When a shopper browses a PLP:

  1. A listing query is sent to the Coveo index.

  2. The system identifies the PLP and selects the appropriate precomputed score field (PLP-specific or global default).

  3. A ranking function retrieves the relevant score for each product and combines it with the default index score. Merchandising rules (boosting, burying, pinning, exclusions) are then applied on top of the combined index and LPO scores to produce the final product ordering.

  4. The ranked results are returned to the shopper.

LPO models update automatically every 24 hours, incorporating recent shopper interactions into the ranking.

How to interpret LPO scoring

LPO assigns a ranking score to each product for a given PLP. Products are sorted by this score in descending order to determine the final ranking.

Keep the following in mind when interpreting LPO scores:

  • The score is for ordering, not measurement: An LPO score isn’t meant to be read as a standalone measure such as a "probability of purchase". The score only exists to produce a relative ordering of products. Don’t interpret score gaps as business impact. A higher score means the product is ranked ahead of another product in that PLP context, but the size of the gap isn’t meaningful on its own.

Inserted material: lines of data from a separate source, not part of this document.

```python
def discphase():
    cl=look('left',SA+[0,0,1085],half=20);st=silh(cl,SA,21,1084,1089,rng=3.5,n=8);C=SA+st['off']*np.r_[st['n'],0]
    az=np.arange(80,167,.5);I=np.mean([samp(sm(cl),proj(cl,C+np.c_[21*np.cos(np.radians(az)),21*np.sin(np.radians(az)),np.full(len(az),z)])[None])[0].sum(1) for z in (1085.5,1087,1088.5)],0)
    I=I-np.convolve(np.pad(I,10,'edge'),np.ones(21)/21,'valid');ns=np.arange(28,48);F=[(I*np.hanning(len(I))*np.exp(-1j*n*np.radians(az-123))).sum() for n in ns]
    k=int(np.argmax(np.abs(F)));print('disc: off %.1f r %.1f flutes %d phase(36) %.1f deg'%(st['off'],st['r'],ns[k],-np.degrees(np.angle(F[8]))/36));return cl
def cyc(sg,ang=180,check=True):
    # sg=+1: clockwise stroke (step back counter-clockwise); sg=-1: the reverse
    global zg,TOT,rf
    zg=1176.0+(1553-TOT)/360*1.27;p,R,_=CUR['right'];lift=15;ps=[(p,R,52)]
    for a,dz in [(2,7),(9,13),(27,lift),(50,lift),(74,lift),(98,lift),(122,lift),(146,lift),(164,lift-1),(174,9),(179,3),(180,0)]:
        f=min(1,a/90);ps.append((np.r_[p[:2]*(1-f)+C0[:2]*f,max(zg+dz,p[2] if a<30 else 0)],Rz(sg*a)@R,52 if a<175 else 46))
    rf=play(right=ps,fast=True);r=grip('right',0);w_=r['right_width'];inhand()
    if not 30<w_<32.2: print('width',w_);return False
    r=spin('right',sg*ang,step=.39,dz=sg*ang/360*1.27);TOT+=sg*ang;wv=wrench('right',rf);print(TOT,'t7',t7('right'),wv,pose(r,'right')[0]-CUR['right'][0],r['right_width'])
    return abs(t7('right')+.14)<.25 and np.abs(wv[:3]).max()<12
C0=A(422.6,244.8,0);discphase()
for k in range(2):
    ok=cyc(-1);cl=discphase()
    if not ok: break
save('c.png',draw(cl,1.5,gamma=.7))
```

  • Ranking is contextual: The same product can receive different scores on different PLPs. LPO evaluates how shoppers interact with products within the specific context of each listing page, so a product that ranks well on one PLP can rank differently on another.

  • Ranking is relative, not a property of the product: A product’s position is determined by how its signals compare to every other product on the same PLP. Change the product assortment on a PLP, and the rankings change, even if the products themselves haven’t changed at all.